No “Tô de saco cheio”,que li neste blog na última segunda-feira,o Mílton se queixava da TIM. E com inteira razão. Essa empresa andava cobrando-lhe dívida inexistente,eis que ele jamais foi assinante dessa telefônica. Lembrei-me do tempo em que,aqui no Rio Grande do Sul,éramos atendidos por uma concessionária apenas:a Companhia Telefônica Nacional,que somente não atuava em Pelotas e Capão do Leão,servidas pela CTMR. A CTN,mais tarde,foi encampada durante o governo de Leonel Brizola e passou a se chamar CRT – Companhia Rio-Grandense de Telecomunicações,que foi a primeira companhia telefônica brasileira a ser privatizada.

 

Fiz o intróito para justificar o que vou contar a seguir e que faz parte das lembranças que ainda guardo na cabeça desde a minha mais tenra infância. Nunca esqueci,por exemplo,o número do telefone da casa paterna: telefone da casa paterna:35-11. Esse ganhou depois um acréscimo. Virou 2-35-11. Em Caxias,onde nasci,os aparelhos telefônicos ainda não haviam adquirido um mínimo de modernidade. Eram bem diferentes dos atuais. Em em armazém, que ficava pouco adiante da casa do meu avô, cujo funcionamento sequer me atrevo a explicar. Demorava-se muito para completar uma ligação,ainda mais quando se tratava de fazer contato com Porto Alegre. Seja lá como fossem as traquitanas telefônicas da época,ao recordar-me delas, sinto muita saudade. A gente era feliz e não sabia.

 

Por que sinto saudade delas? Ah,naquele tempo não se sabia que,em um triste dia,as empresas telefônicas inventariam os famigerados “call centers”. Após a criação dessas pragas,acordam a gente de manhã cedo,interrompem a nossa sesta,deixam-nos furibundos e nem sempre temos o “prazer” de ouvir, do outro lado,uma pessoa querendo nos vender um serviço da sua empresa,mas umas ligação robótica,com voz masculina ou feminina.

 

Aqui em casa,temos sido assediados pela Oi, que assinamos,várias vezes a cada dia. Não faz muito,ligavam dizendo que falar da “central de provedores” e que iriam trocar o nosso modem. Os caras que nos contatavam tiveram o peito de fazer um telefonema após outro,obrigando-nos a deixar o telefone fora do gancho. Quem possui celular também sofre com “torpedos” enviados por suas concessionárias com ofertas variadas de produtos e de serviços. Nossa privacidade vem sendo, sempre mais, invadida por telefonemas indesejáveis de toda espécie.

 

Não deixem de ler,todas as segundas-feiras,o “Tô de saco cheio”,criado pelo Mílton Jung. Ele aceita colaborações.

 


Milton Ferretti Jung é jornalista, radialista e meu pai. Às quintas-feiras, escreve no Blog do Mílton Jung (o filho dele)
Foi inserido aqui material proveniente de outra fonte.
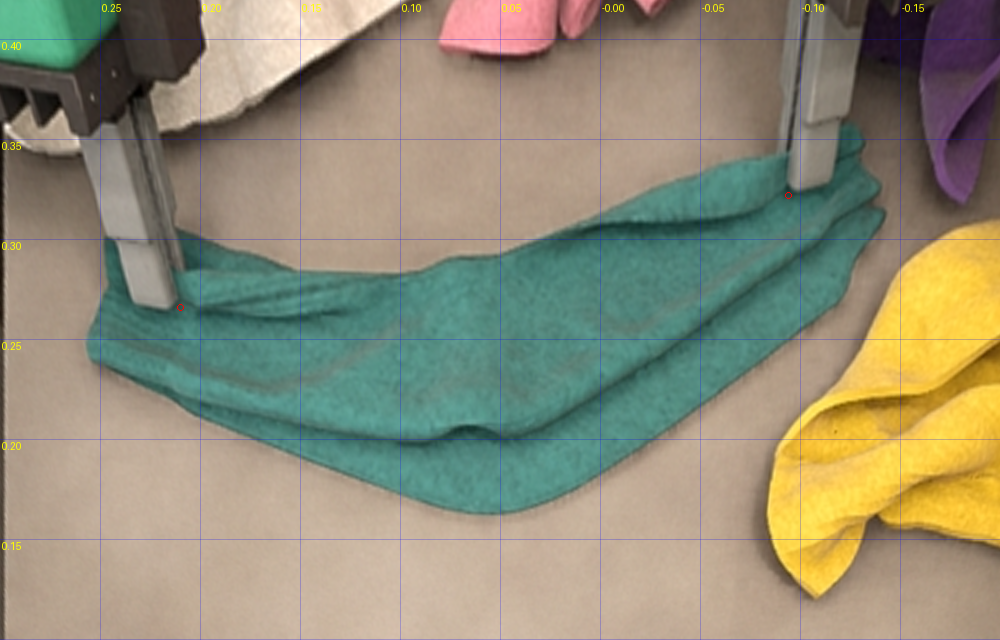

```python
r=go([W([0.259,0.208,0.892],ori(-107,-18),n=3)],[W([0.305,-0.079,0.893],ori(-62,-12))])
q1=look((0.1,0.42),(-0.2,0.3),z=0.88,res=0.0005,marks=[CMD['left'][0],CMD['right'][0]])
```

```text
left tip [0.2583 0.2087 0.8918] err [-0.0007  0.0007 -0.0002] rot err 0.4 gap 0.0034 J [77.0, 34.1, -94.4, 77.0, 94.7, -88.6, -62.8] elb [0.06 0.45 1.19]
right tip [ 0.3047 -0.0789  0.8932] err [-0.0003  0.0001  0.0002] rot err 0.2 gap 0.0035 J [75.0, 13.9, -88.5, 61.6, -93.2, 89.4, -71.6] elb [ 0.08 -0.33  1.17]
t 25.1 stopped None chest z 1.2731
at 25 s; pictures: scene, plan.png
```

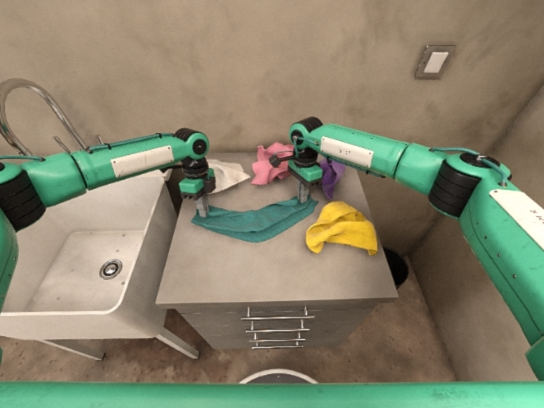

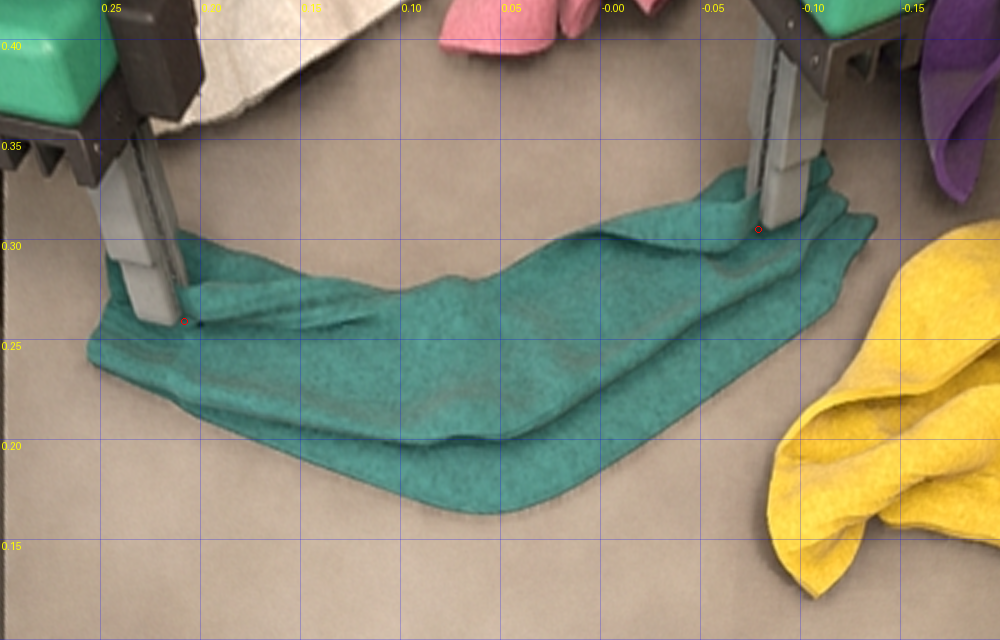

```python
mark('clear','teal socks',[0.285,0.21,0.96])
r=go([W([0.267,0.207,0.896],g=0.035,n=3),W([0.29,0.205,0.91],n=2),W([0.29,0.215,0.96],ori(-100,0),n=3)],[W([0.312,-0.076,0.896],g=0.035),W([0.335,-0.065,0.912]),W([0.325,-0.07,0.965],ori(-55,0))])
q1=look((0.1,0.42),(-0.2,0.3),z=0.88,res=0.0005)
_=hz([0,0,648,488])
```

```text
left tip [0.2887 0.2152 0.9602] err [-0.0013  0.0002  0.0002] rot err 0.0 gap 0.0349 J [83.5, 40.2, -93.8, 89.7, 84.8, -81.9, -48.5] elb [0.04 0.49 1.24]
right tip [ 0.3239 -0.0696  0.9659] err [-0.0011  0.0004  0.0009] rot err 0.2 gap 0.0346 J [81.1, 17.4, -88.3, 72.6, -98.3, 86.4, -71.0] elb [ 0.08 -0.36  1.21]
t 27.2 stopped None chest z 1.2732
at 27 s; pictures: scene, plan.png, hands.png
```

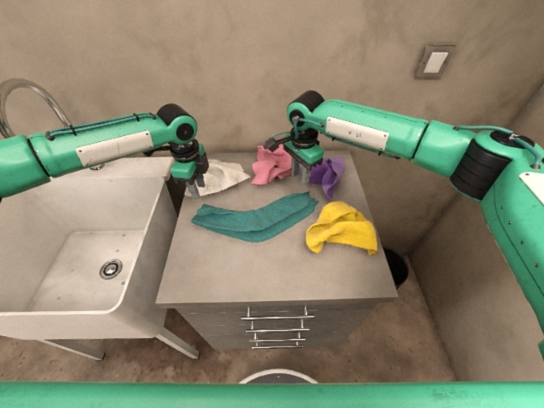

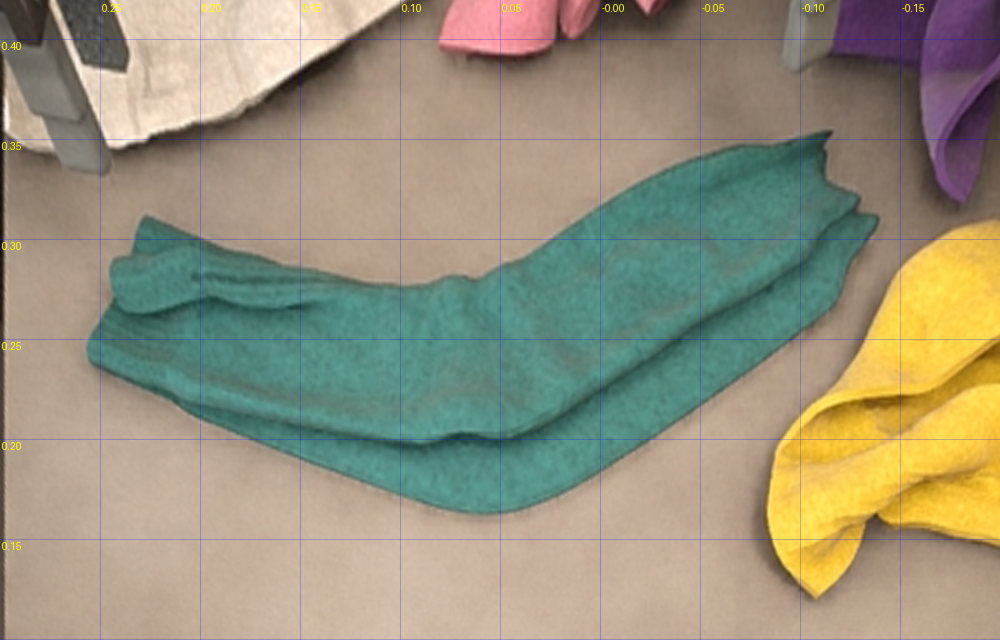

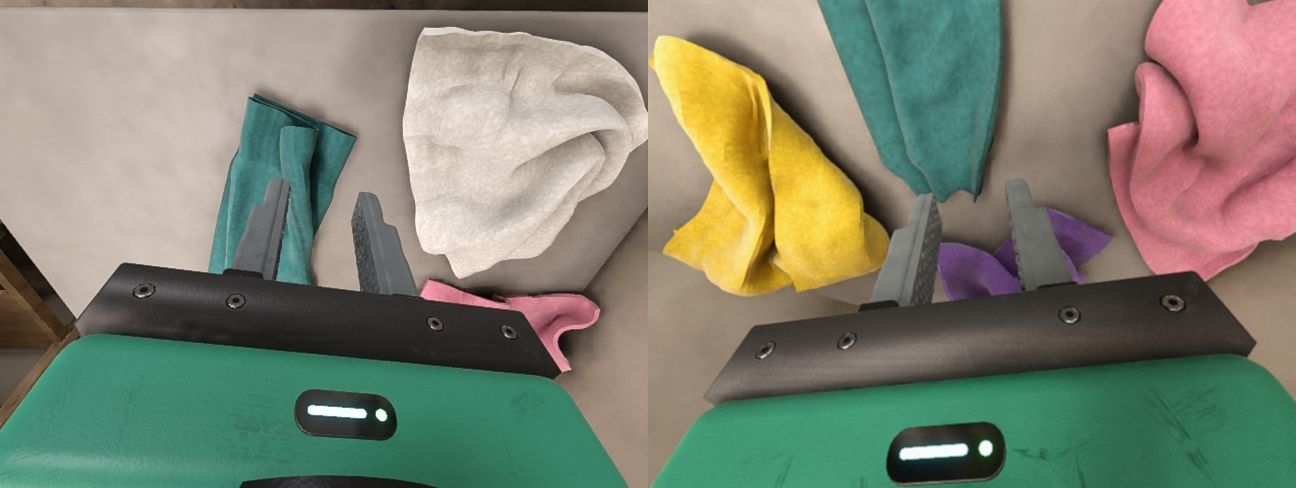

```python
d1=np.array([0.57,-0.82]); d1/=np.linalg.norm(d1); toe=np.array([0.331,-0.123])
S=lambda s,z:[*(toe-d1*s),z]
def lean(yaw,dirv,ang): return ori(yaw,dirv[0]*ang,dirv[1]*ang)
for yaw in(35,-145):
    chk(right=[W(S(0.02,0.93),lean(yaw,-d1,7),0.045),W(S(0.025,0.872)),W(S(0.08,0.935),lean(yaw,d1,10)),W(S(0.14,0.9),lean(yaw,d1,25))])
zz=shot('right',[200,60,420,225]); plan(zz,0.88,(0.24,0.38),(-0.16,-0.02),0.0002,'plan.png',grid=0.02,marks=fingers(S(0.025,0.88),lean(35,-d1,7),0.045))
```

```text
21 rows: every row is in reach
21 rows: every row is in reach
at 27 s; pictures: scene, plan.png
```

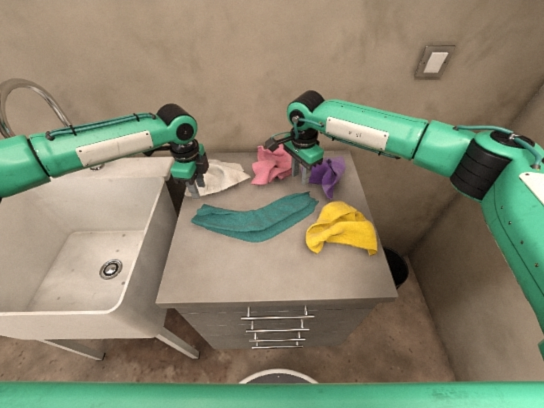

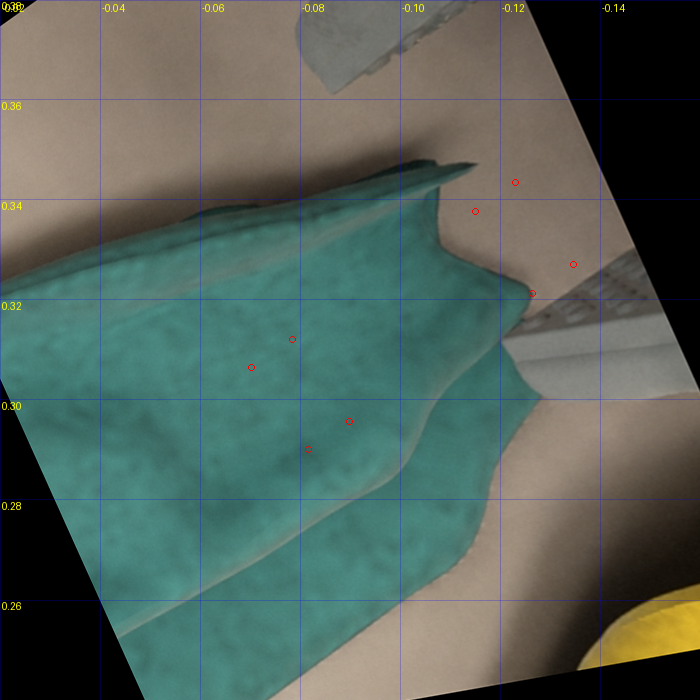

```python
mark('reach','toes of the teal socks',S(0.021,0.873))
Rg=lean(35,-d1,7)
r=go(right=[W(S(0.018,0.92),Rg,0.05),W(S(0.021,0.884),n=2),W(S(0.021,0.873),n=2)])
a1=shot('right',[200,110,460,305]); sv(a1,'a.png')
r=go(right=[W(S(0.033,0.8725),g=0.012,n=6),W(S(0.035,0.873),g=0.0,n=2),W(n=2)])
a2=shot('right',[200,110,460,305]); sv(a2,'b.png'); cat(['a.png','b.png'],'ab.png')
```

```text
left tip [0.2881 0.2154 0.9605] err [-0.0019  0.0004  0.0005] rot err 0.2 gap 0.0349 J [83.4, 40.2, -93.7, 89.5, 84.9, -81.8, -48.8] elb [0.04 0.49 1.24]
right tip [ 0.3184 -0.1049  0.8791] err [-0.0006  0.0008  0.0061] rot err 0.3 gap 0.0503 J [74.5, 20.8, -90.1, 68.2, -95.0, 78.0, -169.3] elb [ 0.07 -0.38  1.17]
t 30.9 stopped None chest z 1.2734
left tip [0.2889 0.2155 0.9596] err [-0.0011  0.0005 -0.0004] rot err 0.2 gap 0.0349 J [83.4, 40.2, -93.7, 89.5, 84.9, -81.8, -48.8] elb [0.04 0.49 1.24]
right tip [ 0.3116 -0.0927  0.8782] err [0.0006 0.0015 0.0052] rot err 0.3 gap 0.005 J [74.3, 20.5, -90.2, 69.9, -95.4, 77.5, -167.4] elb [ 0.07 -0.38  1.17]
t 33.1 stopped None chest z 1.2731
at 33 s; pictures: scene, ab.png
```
3 comentários sobre “Triste dia em que as telefônicas inventaram o call center

  1. Malditos realmente!
    Dia 15 de maio último, na terceira tentativa deles (Oi) propondo novo plano. O plano que eu tinha na era para fone fixo (DDD ilimitado) e internet, tudo por volta de R$140,00 mensais. A proposta vinda do call center: fone fixo (DDD ilimitado) R$19,90, internet R$49,90 e Oi TV por R$69,90. Tudo daria R$139,00.
    Como nas outras duas tentativas eu dizia que já tinha TV por assinatura e que não me interessava por nova TV, os “vendedores” desistiam. Mas nesta terceira vez, a atendente simplesmente disse: mas você não precisa se desfazer da atual TV. Fique com as duas, pois veja, você terá as mesmas condições de fone fixo e internet e um novo ponto de TV por preço melhor que o seu atual plano de fixo e internet. E aí eu caí na conversa.
    Troquei meu pacote com a Oi e agora quando vejo a fatura da conta ela está em R$212,70, apenas fixo e internet, sem a TV.
    Bom, ontem fiquei 2h no fone 10314. Consegui voltar para um plano, não o que eu tinha antes, mas os três serviços por R$159,90. Agora preciso esperar 24h para ver se “efetivaram” meu novo plano.
    A sim: ontem passei por 9 atendentes diferentes nestas 2h de renegociação…..
    Haja saco.
    Portanto, não se deve acreditar em Papai Noel, mesmo que eles te dêmm o número de protocolo, etc e tal.
    E para piorar: onde moro não tenho opção. É Oi ou nada…….

  2. Milton,

    Quando me ligam nos dias atuais: eu tento vender uma rifa fictícia para o atendente ou começo logo a desabafar fingindo que minha vida que está um droga.

    Ao atender e perceber que são “eles” vou ligo dizendo em seguida:

    – que bom que você me ligou! Tem um tempinho para ouvir minha história?

    Desligam rapidinho e devem me cortar do cadastro pois somem!